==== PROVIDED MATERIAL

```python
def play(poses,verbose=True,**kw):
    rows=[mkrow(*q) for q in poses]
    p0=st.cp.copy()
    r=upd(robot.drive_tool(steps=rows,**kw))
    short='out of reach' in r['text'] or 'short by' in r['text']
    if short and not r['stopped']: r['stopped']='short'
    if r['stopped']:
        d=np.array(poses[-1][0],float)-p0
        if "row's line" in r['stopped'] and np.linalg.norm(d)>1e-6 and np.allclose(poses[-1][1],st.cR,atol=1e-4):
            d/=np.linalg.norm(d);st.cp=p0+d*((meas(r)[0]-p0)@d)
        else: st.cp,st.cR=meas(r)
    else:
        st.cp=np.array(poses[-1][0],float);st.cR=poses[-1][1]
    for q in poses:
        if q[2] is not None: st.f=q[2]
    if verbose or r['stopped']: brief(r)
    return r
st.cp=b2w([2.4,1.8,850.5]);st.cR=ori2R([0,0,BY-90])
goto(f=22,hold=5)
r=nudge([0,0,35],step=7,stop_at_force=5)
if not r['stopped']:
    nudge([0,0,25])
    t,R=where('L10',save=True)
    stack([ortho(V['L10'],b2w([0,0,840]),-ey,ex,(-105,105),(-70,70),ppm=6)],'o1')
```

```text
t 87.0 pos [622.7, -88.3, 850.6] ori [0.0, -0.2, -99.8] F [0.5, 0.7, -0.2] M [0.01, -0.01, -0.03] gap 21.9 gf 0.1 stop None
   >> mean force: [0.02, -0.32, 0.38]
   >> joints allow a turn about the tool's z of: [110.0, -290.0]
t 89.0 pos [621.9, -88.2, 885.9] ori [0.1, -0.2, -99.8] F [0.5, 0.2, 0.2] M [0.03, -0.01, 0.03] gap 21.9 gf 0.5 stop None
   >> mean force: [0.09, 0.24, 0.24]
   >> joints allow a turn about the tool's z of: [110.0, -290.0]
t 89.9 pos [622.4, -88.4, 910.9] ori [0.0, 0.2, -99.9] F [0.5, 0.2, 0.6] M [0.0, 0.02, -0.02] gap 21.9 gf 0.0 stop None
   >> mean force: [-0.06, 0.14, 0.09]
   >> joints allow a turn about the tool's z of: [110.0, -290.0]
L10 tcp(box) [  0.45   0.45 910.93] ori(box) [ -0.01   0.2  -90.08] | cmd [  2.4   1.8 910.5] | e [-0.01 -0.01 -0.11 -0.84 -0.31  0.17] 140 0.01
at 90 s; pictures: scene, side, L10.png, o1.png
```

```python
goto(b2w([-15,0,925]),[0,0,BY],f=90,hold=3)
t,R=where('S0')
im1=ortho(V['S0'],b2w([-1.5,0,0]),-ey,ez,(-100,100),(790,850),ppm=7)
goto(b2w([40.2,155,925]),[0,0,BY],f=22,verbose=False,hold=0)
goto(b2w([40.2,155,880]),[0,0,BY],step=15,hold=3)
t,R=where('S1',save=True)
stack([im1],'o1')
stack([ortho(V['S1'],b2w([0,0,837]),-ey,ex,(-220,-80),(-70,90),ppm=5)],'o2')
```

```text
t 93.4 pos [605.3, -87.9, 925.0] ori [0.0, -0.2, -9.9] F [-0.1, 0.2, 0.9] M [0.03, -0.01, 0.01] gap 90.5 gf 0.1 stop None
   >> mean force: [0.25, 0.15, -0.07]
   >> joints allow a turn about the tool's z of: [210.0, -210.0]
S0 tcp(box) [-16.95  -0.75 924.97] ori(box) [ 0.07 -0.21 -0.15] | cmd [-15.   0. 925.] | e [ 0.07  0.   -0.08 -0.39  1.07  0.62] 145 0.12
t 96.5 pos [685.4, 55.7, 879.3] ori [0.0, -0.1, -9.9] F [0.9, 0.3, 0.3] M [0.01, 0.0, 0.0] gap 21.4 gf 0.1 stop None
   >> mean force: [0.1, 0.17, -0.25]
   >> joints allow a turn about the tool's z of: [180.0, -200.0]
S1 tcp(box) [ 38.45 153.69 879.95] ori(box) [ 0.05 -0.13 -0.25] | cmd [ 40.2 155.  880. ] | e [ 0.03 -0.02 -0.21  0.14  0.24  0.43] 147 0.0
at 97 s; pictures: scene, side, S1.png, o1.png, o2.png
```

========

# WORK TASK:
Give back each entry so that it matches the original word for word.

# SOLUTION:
```python
def play(poses,verbose=True,**kw):
    rows=[mkrow(*q) for q in poses]
    p0=st.cp.copy()
    r=upd(robot.drive_tool(steps=rows,**kw))
    short='out of reach' in r['text'] or 'short by' in r['text']
    if short and not r['stopped']: r['stopped']='short'
    if r['stopped']:
        d=np.array(poses[-1][0],float)-p0
        if "row's line" in r['stopped'] and np.linalg.norm(d)>1e-6 and np.allclose(poses[-1][1],st.cR,atol=1e-4):
            d/=np.linalg.norm(d);st.cp=p0+d*((meas(r)[0]-p0)@d)
        else: st.cp,st.cR=meas(r)
    else:
        st.cp=np.array(poses[-1][0],float);st.cR=poses[-1][1]
    for q in poses:
        if q[2] is not None: st.f=q[2]
    if verbose or r['stopped']: brief(r)
    return r
st.cp=b2w([2.4,1.8,850.5]);st.cR=ori2R([0,0,BY-90])
goto(f=22,hold=5)
r=nudge([0,0,35],step=7,stop_at_force=5)
if not r['stopped']:
    nudge([0,0,25])
    t,R=where('L10',save=True)
    stack([ortho(V['L10'],b2w([0,0,840]),-ey,ex,(-105,105),(-70,70),ppm=6)],'o1')
```

```text
t 87.0 pos [622.7, -88.3, 850.6] ori [0.0, -0.2, -99.8] F [0.5, 0.7, -0.2] M [0.01, -0.01, -0.03] gap 21.9 gf 0.1 stop None
   >> mean force: [0.02, -0.32, 0.38]
   >> joints allow a turn about the tool's z of: [110.0, -290.0]
t 89.0 pos [621.9, -88.2, 885.9] ori [0.1, -0.2, -99.8] F [0.5, 0.2, 0.2] M [0.03, -0.01, 0.03] gap 21.9 gf 0.5 stop None
   >> mean force: [0.09, 0.24, 0.24]
   >> joints allow a turn about the tool's z of: [110.0, -290.0]
t 89.9 pos [622.4, -88.4, 910.9] ori [0.0, 0.2, -99.9] F [0.5, 0.2, 0.6] M [0.0, 0.02, -0.02] gap 21.9 gf 0.0 stop None
   >> mean force: [-0.06, 0.14, 0.09]
   >> joints allow a turn about the tool's z of: [110.0, -290.0]
L10 tcp(box) [  0.45   0.45 910.93] ori(box) [ -0.01   0.2  -90.08] | cmd [  2.4   1.8 910.5] | e [-0.01 -0.01 -0.11 -0.84 -0.31  0.17] 140 0.01
at 90 s; pictures: scene, side, L10.png, o1.png
```

```python
goto(b2w([-15,0,925]),[0,0,BY],f=90,hold=3)
t,R=where('S0')
im1=ortho(V['S0'],b2w([-1.5,0,0]),-ey,ez,(-100,100),(790,850),ppm=7)
goto(b2w([40.2,155,925]),[0,0,BY],f=22,verbose=False,hold=0)
goto(b2w([40.2,155,880]),[0,0,BY],step=15,hold=3)
t,R=where('S1',save=True)
stack([im1],'o1')
stack([ortho(V['S1'],b2w([0,0,837]),-ey,ex,(-220,-80),(-70,90),ppm=5)],'o2')
```

```text
t 93.4 pos [605.3, -87.9, 925.0] ori [0.0, -0.2, -9.9] F [-0.1, 0.2, 0.9] M [0.03, -0.01, 0.01] gap 90.5 gf 0.1 stop None
   >> mean force: [0.25, 0.15, -0.07]
   >> joints allow a turn about the tool's z of: [210.0, -210.0]
S0 tcp(box) [-16.95  -0.75 924.97] ori(box) [ 0.07 -0.21 -0.15] | cmd [-15.   0. 925.] | e [ 0.07  0.   -0.08 -0.39  1.07  0.62] 145 0.12
t 96.5 pos [685.4, 55.7, 879.3] ori [0.0, -0.1, -9.9] F [0.9, 0.3, 0.3] M [0.01, 0.0, 0.0] gap 21.4 gf 0.1 stop None
   >> mean force: [0.1, 0.17, -0.25]
   >> joints allow a turn about the tool's z of: [180.0, -200.0]
S1 tcp(box) [ 38.45 153.69 879.95] ori(box) [ 0.05 -0.13 -0.25] | cmd [ 40.2 155.  880. ] | e [ 0.03 -0.02 -0.21  0.14  0.24  0.43] 147 0.0
at 97 s; pictures: scene, side, S1.png, o1.png, o2.png
```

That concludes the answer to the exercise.